Vergleichsweise gute Noten für die Arbeit der Verantwortlichen in Bund und Ländern gibt auch Henning Goersch, Professor für Gefahrenabwehr und Bevölkerungsschutz an der FOM Hochschule. „Die Maßnahmen laufen geschmeidiger als zuletzt an Ahr und Erft oder vor rund 20 Jahren bei den großen Hochwassern an Elbe und Oder. Speziell nach der Sommerflut 2021 haben die Gefahrenabwehrbehörden in den Ländern viele Abläufe verbessert, Hilfskonzepte erarbeitet und abgestimmt“, sagt der Katastrophenforscher. „Das zahlt sich nun aus.“

Dauerkonflikt um Überflutungsflächen

Gleiches gelte für die in den vergangenen Jahren vielerorts ausgewiesenen und vorgeplanten Überflutungsflächen entlang vieler Gewässer, die nun volllaufen könnten, so RWTH-Experte Schüttrumpf. „Das ist ein Dauerkonflikt zwischen Raumplanern, Umweltschützern und der lokalen Bevölkerung, wenn Gebiete für die dauerhafte Bebauung gesperrt werden oder Äcker und Wiesen bei Hochwasser überflutet werden sollen.“ Dennoch hätten die sogenannten Retentionsflächen nun genau jene Kapazitäten für die steigenden Flüsse und Bäche geschaffen, die gegenwärtig verhinderten, dass mehr als ein paar Weiler oder Ortsteile überflutet werden. 
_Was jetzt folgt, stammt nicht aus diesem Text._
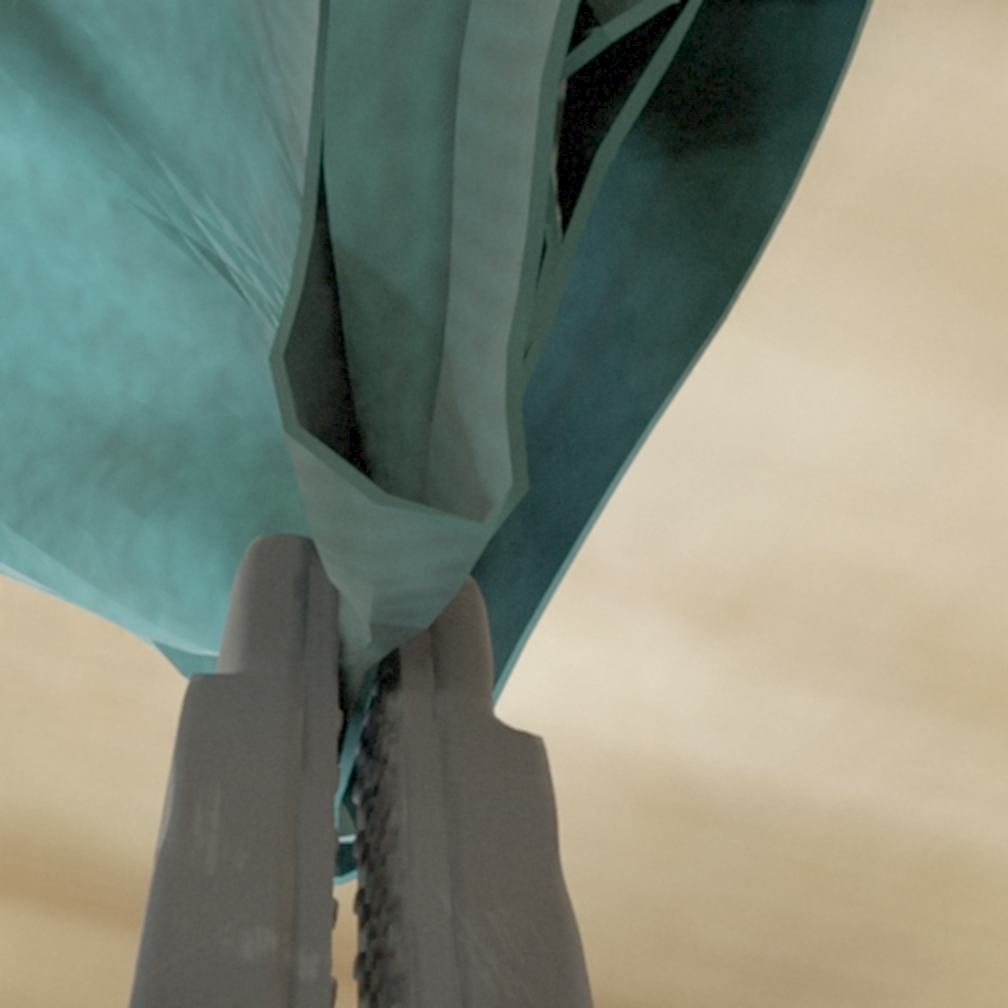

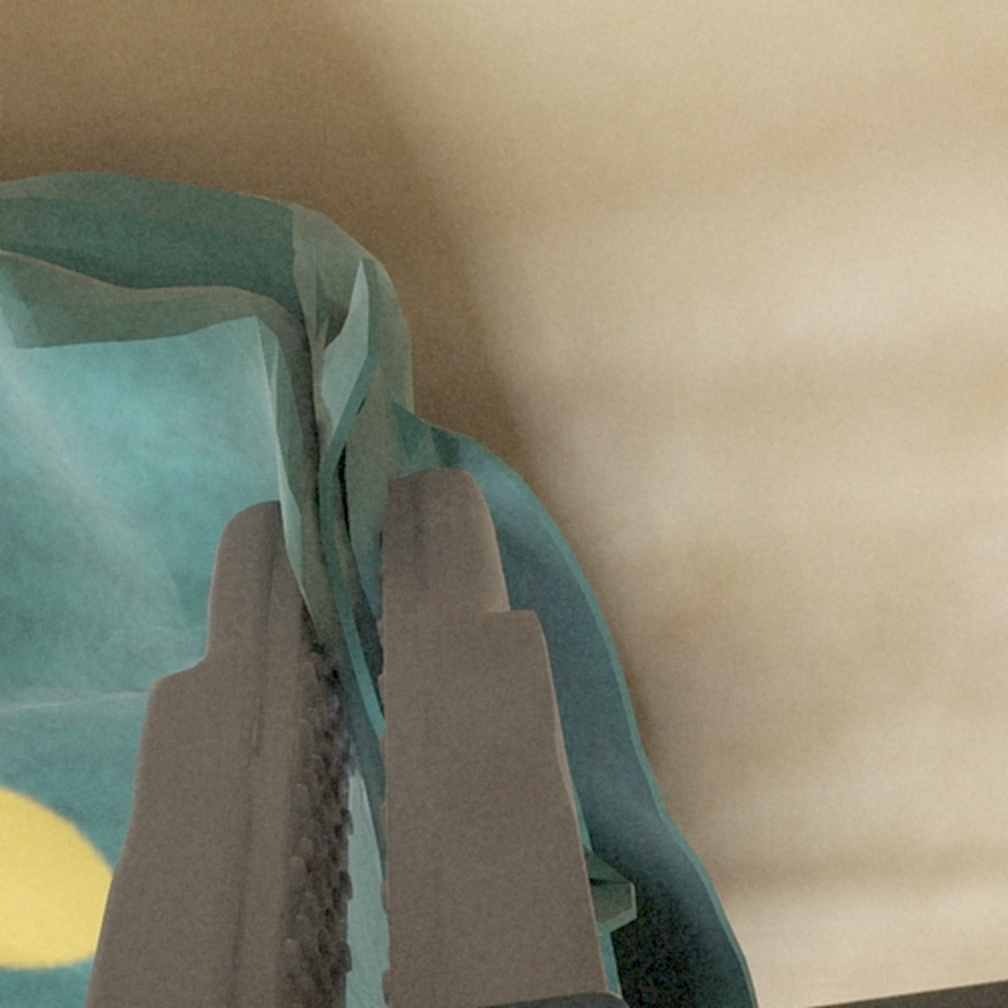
Er wünsche sich nur, dass die Ausweisung solcher Flächen deutlich rascher vorankäme, als es bisher der Fall sei, so Schüttrumpf. „Das dauert alles elendig lange.“ Dabei drohte den Planern und Katastrophenschützern zunehmend die Zeit davonzulaufen – vor allem mit Blick auf die Tatsache, dass Überflutungen aufgrund des Klimawandels künftig weit häufiger auftreten dürften als in der Vergangenheit, mahnt der Hochwasserexperte.

„... dann eskaliert die Lage wieder“

Und auch Katastrophenforscher Goersch will trotz des bisher vergleichsweise undramatischen Verlaufs der aktuellen Hochwasser keine Entwarnung geben. „Sollte es nach dem wochenlangen Dauerregen nun nochmal großflächig zu Niederschlagsmengen kommen, wie wir sie im Sommer 2021 regional hatten, dann eskaliert die Lage auch diesmal wieder“, fürchtet er.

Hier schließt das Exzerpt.